Le 01 août 1974, le bail a été renouvelé pour une durée de neuf ans moyennant un loyer annuel de 16.197,77 Francs, soit 2.469,33 Euros.
Le 01 août 1983, le bail a été renouvelé pour une durée de neuf ans moyennant un loyer annuel de 41.300,00 Francs, soit 6.296,14 Euros.
Le 01 août 1992, le bail a été renouvelé pour une durée de neuf ans moyennant un loyer annuel de 57.600,00 Francs, soit 8.689,59 Euros.
Le 01 août 2001, le bail a été renouvelé pour une durée de neuf ans moyennant un loyer annuel de 9.604,29 Euros.
Le 01 août 2010, le bail a été renouvelé pour une durée de neuf ans moyennant un loyer annuel de 12.906,34 Euros.
Par acte en date du 11 février 2019, [X] [C] a signifié à la SA HSBC FRANCE venant aux droits et obligations de la société CREDIT COMMERCIAL DE FRANCE un congé pour le 30 septembre 2019 avec offre de renouvellement du bail moyennant un loyer annuel d’un montant de 14.600,00 Euros.
A la date de renouvellement, soit le 01 octobre 2019, le loyer annuel s’élevait à la somme de 13.950,72 Euros HT et HC.
Le 27 septembre 2021, la SA HSBC CONTINENTAL EUROPE anciennement dénommée SA HSBC FRANCE a notifié à [X] [C] un mémoire en fixation du loyer annuel à la somme de 9.346,00 Euros HT HC.
Par acte en date du 14 septembre 2023, la SA HSBC CONTINENTAL EUROPE a assigné [X] [C] aux fins d’obtenir :
— la fixation du loyer à la somme de 9.346,00 Euros par an,
— le remboursement des loyers trop perçus avec intérêts capitalisés calculés au taux légal à compter du 01 octobre 2019,
— subsidiairement, une expertise,
— subsidiairement, la fixation du loyer annuel à la somme de 14.600,00 Euros,
— la somme de 5.000,00 Euros sur le fondement de l’article 700 du Code de Procédure Civile.

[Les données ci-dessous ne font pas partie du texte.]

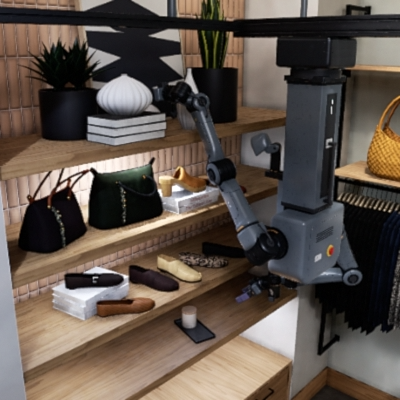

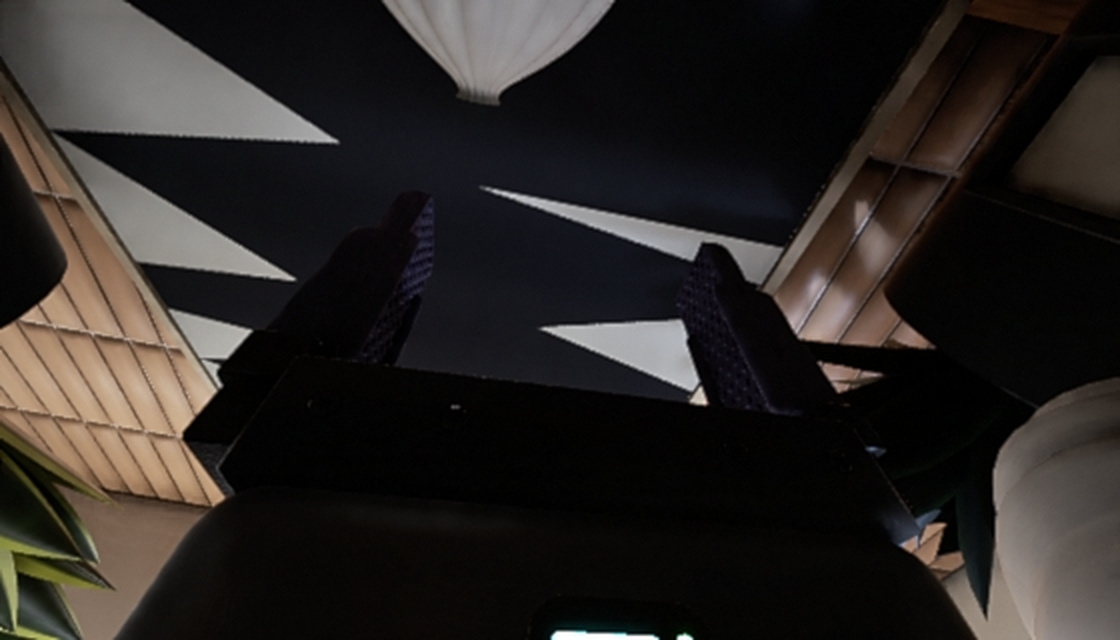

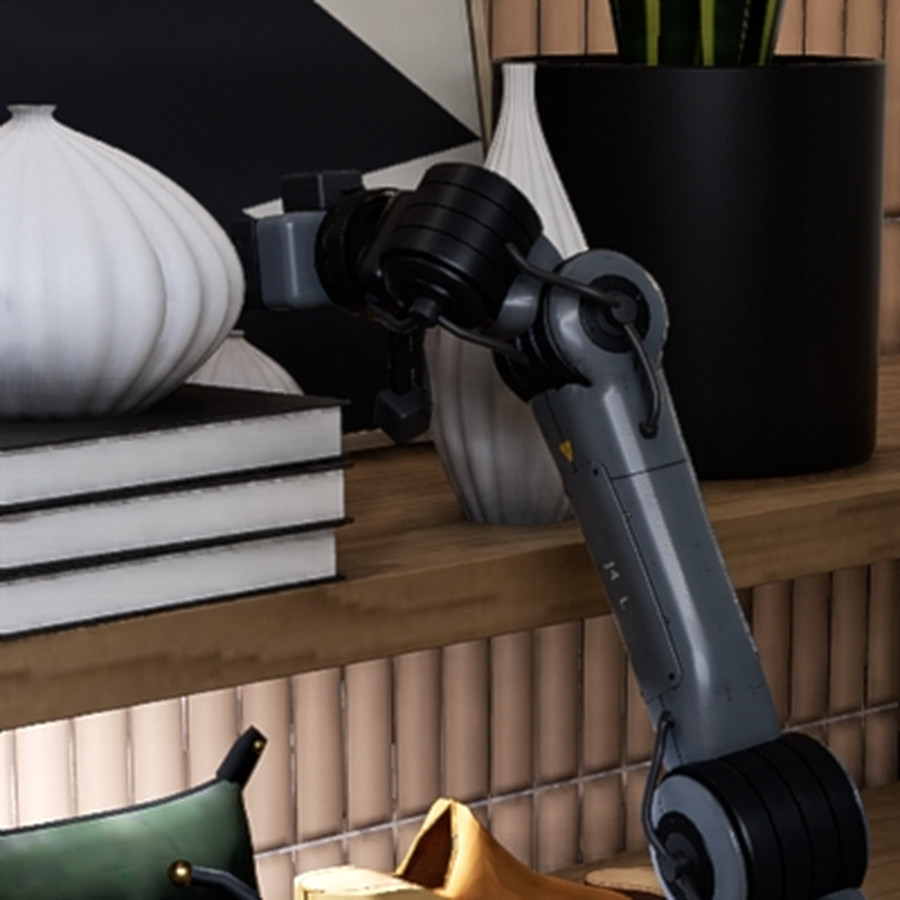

La SA CCF se substituant de plein droit à la SA HSBC CONTINENTAL EUROPE est intervenu volontairement à la cause.
[X] [C] conclut à la fixation du loyer à la somme de 26.250,00 Euros par an HC et HT. Elle demande la somme de 5.000,00 Euros sur le fondement de l’article 700 du Code de Procédure Civile.
*
MOTIFS
— Sur la recevabilité des demandes de [X] [C]
L’article 32 du Code de Procédure Civile prévoit :
Est irrecevable toute prétention émise par ou contre une personne dépourvue du droit d’agir.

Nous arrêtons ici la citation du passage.